By Jo Green - Tue 28th Sep 2010

The 32 children in the starting year at Pre-school mainly came from the Nurseries in the Town, so my daughter knew the vast majority of them – either from her own nursery, or from the various playgrounds in the Town. There was only a small number of children that hadn't gone to either of the nurseries, as it isn't compulsory – and pre-school itself isn't even compulsory.
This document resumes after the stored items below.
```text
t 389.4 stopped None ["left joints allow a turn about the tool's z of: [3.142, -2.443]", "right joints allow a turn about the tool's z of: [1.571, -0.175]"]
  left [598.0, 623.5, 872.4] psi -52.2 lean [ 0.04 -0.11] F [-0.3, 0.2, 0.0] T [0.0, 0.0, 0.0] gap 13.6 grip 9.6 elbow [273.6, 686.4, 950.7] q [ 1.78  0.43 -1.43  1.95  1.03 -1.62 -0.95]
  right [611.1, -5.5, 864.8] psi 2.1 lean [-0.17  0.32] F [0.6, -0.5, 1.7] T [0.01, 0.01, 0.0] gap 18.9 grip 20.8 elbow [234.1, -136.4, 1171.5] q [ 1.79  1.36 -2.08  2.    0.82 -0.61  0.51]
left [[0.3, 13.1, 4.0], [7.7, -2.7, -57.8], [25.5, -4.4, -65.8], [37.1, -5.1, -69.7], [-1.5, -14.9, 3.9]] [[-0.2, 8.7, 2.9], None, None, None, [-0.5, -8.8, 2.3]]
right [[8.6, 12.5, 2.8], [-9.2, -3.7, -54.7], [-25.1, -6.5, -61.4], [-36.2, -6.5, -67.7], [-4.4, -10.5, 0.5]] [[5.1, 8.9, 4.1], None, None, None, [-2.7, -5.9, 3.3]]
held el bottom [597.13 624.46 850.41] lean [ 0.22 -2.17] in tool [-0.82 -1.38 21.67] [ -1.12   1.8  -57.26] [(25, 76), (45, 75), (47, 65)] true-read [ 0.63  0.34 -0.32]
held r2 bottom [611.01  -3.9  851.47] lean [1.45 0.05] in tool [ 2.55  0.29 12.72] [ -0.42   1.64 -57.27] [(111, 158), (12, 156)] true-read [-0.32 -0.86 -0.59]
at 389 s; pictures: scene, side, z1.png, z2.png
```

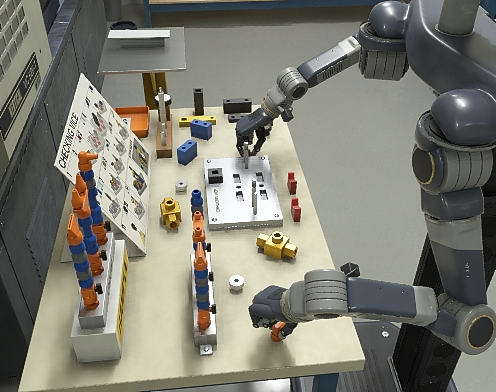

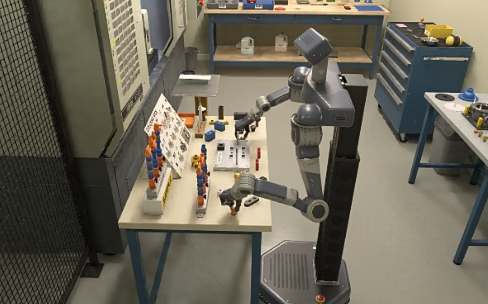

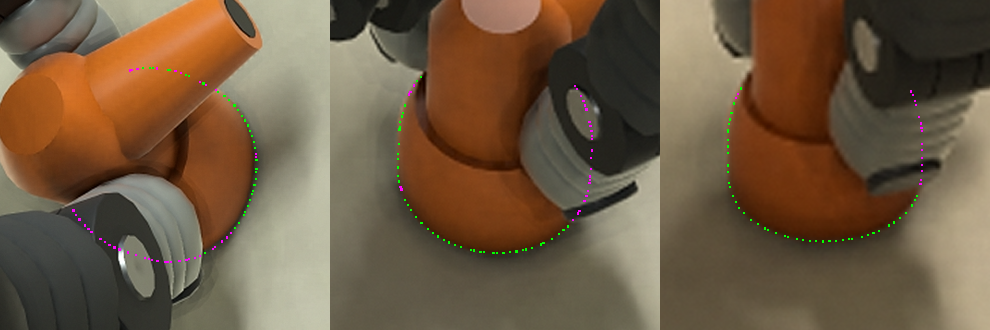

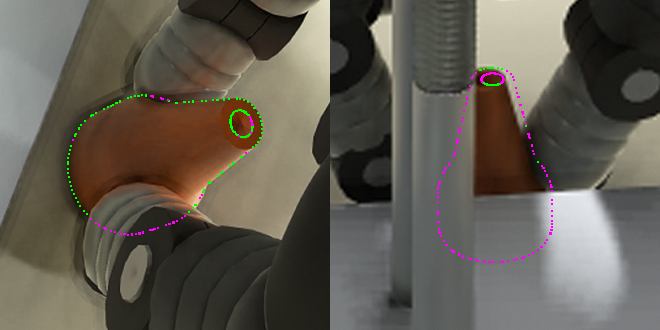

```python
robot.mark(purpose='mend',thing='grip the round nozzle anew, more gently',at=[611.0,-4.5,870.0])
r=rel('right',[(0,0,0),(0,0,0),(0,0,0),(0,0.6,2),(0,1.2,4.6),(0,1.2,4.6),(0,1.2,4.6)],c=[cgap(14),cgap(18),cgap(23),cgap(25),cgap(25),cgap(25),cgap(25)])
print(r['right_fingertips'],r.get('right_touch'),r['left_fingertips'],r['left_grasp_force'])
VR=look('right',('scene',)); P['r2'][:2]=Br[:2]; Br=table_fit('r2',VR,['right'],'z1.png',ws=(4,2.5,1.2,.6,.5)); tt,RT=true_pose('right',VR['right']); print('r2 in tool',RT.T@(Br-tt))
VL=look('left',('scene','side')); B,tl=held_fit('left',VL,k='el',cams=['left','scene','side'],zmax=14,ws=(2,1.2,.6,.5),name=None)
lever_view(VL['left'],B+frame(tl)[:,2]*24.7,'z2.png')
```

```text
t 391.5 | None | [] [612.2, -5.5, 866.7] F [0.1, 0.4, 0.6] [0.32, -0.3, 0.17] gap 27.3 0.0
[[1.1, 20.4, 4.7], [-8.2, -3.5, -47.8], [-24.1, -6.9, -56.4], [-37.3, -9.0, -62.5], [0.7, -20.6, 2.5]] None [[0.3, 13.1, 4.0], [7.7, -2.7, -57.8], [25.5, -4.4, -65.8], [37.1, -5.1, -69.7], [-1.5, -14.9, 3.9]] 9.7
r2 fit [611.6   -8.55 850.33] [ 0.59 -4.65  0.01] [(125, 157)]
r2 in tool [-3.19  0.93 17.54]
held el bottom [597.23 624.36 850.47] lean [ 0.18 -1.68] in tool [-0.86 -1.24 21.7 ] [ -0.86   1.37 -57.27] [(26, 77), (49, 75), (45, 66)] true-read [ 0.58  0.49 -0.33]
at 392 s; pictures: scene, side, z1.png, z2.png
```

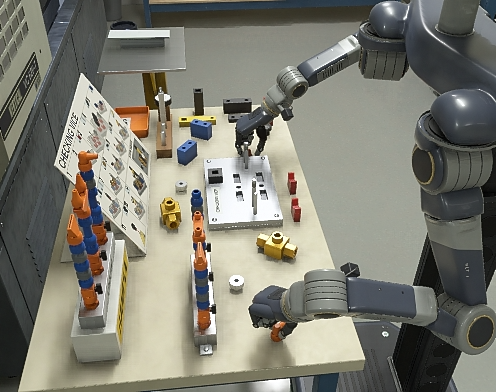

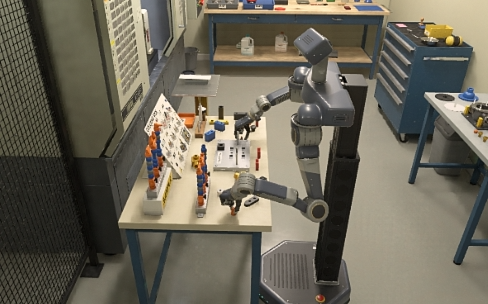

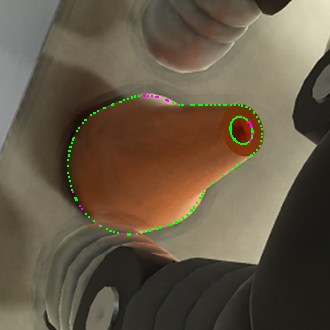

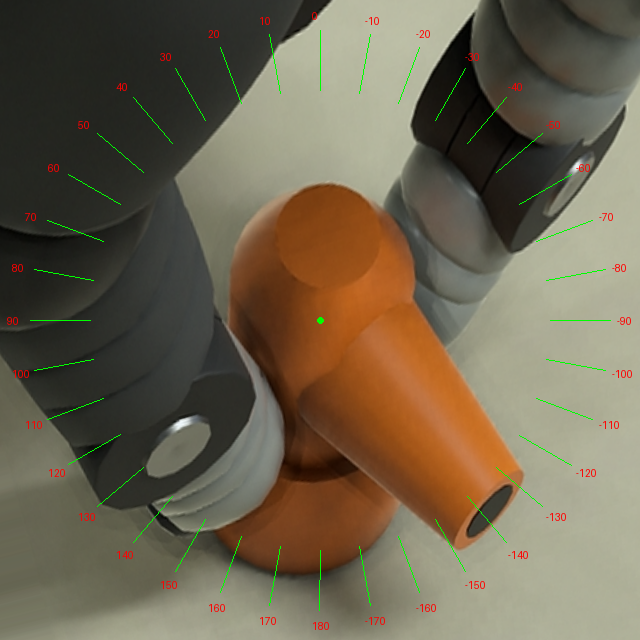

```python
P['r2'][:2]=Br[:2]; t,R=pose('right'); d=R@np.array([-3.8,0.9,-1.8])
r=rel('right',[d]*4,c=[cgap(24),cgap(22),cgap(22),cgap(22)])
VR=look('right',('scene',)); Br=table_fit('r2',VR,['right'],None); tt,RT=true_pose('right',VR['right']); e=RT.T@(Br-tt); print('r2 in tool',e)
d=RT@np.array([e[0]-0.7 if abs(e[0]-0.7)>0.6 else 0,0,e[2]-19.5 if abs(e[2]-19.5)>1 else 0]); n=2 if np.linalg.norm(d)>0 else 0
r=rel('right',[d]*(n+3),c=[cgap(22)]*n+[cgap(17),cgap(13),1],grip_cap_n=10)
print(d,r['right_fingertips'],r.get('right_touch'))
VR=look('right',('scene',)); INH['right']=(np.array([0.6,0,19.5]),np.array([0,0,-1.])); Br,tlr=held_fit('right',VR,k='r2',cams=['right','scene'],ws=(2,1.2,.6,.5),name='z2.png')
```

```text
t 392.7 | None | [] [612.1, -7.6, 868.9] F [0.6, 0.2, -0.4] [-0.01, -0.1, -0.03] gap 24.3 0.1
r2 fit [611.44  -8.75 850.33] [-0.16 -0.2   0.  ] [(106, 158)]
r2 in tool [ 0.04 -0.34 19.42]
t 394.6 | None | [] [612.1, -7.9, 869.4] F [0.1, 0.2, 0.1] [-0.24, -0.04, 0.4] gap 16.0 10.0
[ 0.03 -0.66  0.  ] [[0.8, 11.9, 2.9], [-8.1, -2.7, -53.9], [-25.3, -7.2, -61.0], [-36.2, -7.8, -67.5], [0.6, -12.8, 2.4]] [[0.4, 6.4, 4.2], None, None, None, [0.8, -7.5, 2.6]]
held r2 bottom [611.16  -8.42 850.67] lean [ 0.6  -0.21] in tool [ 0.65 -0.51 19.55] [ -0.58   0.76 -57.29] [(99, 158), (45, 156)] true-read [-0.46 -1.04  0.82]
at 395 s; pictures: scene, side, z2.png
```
Compulsory education doesn't start until Infant school at 5 years old.

Anyway, the 32 were split into 2 permanent classes of 16, which will remain like this for the first 2 years of pre-school at least – and quite likely until the end of Junior school when they are all 12 years old.

But for the first few weeks they have what is known as an 'adaption period'. This is basically to allow the kids to attend their new school in short periods and in small groups so that they can feel comfortable and get to know each other and to get to know the teacher.

Each group of 16 is was split into 4 groups of 4, and the parents were all given a timetable to cover the first 7 or 8 days of school, which told us the times and days that the children would be attending.

The 4 kids in group A got 8 such adaption days, whereas group D ( my daughters group) only got 2 adaption days. After these adaption days the full class of 16 started by having a few hours as an entire class until they built up to a 'full day'.

For September and June a full day is 9am – 1pm ( No Afternoons ), School is closed in July & August, The rest of the year hours are 9am – 12noon , and then back again in the afternoon between 3pm – 5pm.

Our first meeting, when we were told the start dates & given our timetables etc... was on the Monday afternoon, and school was due to start (for the adaption days) on the Thursday – starting for the full class of 16 on the following Friday. I received a phone call on the Wednesday asking me to call back into school on the Thursday (Between 9.30 and 10.00 ) to collect a list of books required that had to be both paid for At the local Bank ( Between 9.00 – 11.00 ) AND collected from the Infant School, at the other side of Town ( Between 11.00 – 12.00).

I don't know if you are any good at maths or not, but you can see how this simple task is a logistic nightmare and takes up the best part of a morning !

Now, as a parent that works in the next Town it was short notice for me to take any time off, and given that we don't have family here in Spain, it once again fell on my Partner to sort this out (Thank god he works from home!)

He collected the book list from the Pre-school, took the slip to the Bank to pay the cash in, then had to hang around in Town for 40 minutes until the school opened so that they could give the books out ( not worth driving home just to turn around and drive back shortly later ). The list DID show an ISBN number for ease of purchase elsewhere - but the likelihood of being able to locate and purchase them in time for school starting was so slim that the parents just stumped up the 130 Euros for them.

Fortunately we got the books we needed, as word had gone round that there wasn't enough to cover everybody's requirements ( even though the school knew back in May exactly how many pupils had registered !)

We were asked to bring a shoebox sized box with my daughters name on it to leave at school which was to contain a change of clothes, as we were a plastic cup, a cushion ( For Siestas) and a painting overall . One of the quirkier things that the school asked us to do was ensure that each day we provided a certain type of snack – eg, Monday : Fruit, Tuesday : Sandwich , Wednesday ; Yoghurt etc.... it seemed a bit anal to be arranging things like this until it was explained to us that this was partly to ensure that they eat healthily and partly to ensure that all the kids were happy because they all had the same thing. The only exception t be made was when it was a birthday, when a note would be sent home the day before explaining that there would be cake instead, so not to send a snack.

Our one-to-one 'Entrevista' meeting was done on the Friday, after our daughter had her first full class, to discuss how she had coped and anything that we should be aware of. The teacher was really pleased with her level of independence and interaction in the classes and said that her Valenciano and Castillano was as good as any of the other children, but shocked us a little by saying that over the coming few years her Castillano may suffer, She explained that this was down to her not really being exposed to as much Castillano as the other kids ( speaking almost exclusively Valenciano at School) , and whereas the other Kids would learn Castillano from home, she would learn English.

The good news for us is that she was really happy to start school, and the school seem really well organised and have made every effort to accommodate our less than brilliant understanding of Castillian – let alone Valenciano.